Section 12.02 of the shareholders' agreement does not specify a specific time for the purchasing shareholder to schedule a closing date. Rather, it only specifies that the election must be made within 60 days of receiving notice of a stalemate declaration. Section 12.02 does, however, state that § 10.06 "govern[s] the time and place of settlement." Section 10.06 states that the "purchaser or purchasers will fix the precise date and hour of settlement (within the time limits allowed by this Agreement) by notice in writing to the seller given at least five (5) days before the settlement date specified." Therefore, the shareholders' agreement did require defendant to schedule the precise date and time of settlement by notice in writing to plaintiff at least five days before the settlement date.
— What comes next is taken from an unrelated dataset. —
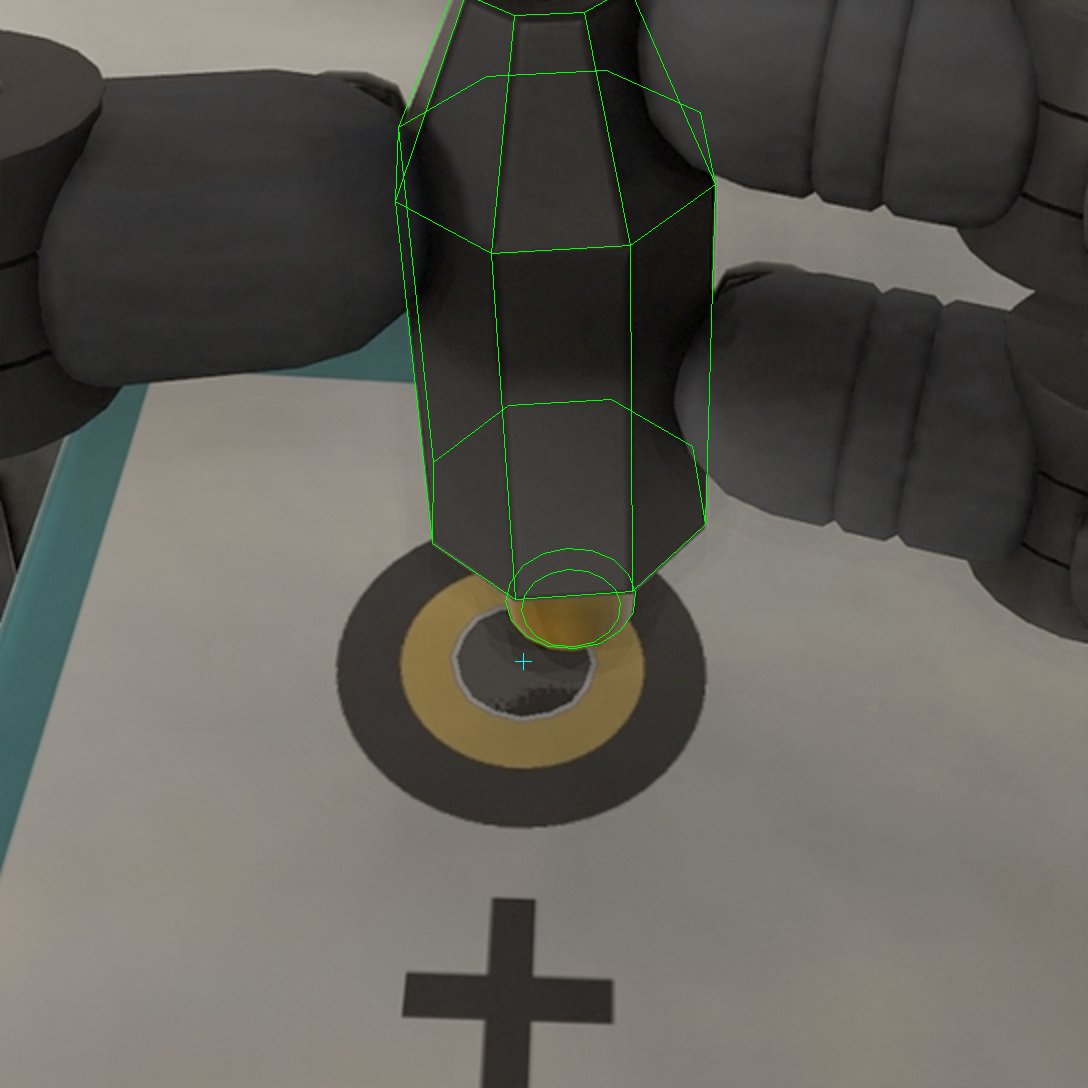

There is no indication in the record that defendant ever scheduled the settlement date. In contrast, plaintiff's stalemate notice contained a proposed settlement date and time for plaintiff to purchase defendant's shares. Defendant failed to schedule a settlement date even throughout the trial-court proceedings. Defendant failed to make a proper election to purchase plaintiff's shares. It would be unreasonable to interpret the contract to require the purchasing shareholder to make the election to purchase the seller's shares within 60 days, but delay scheduling a settlement date indefinitely. Therefore, plaintiff was entitled to purchase defendant's shares pursuant to the shareholders' agreement.
Finally, defendant argues that a trier of fact should interpret the shareholders' agreement because its language was ambiguous and that a trier of fact should determine whether plaintiff properly declared a stalemate. Defendant did not present either of these arguments to the trial court. Although defendant asserted that plaintiff's motion for summary disposition should be denied, he argued that the parties could settle outside of court, and urged the trial court to find the existence of a factual dispute that precluded summary disposition. We decline to address defendant's arguments raised for the first time on appeal. Porter v Porter, 285 Mich App 450, 464; 776 NW2d 450 (2009).
Affirmed. Plaintiff, having prevailed in full, may tax costs under MCR 7.219(F).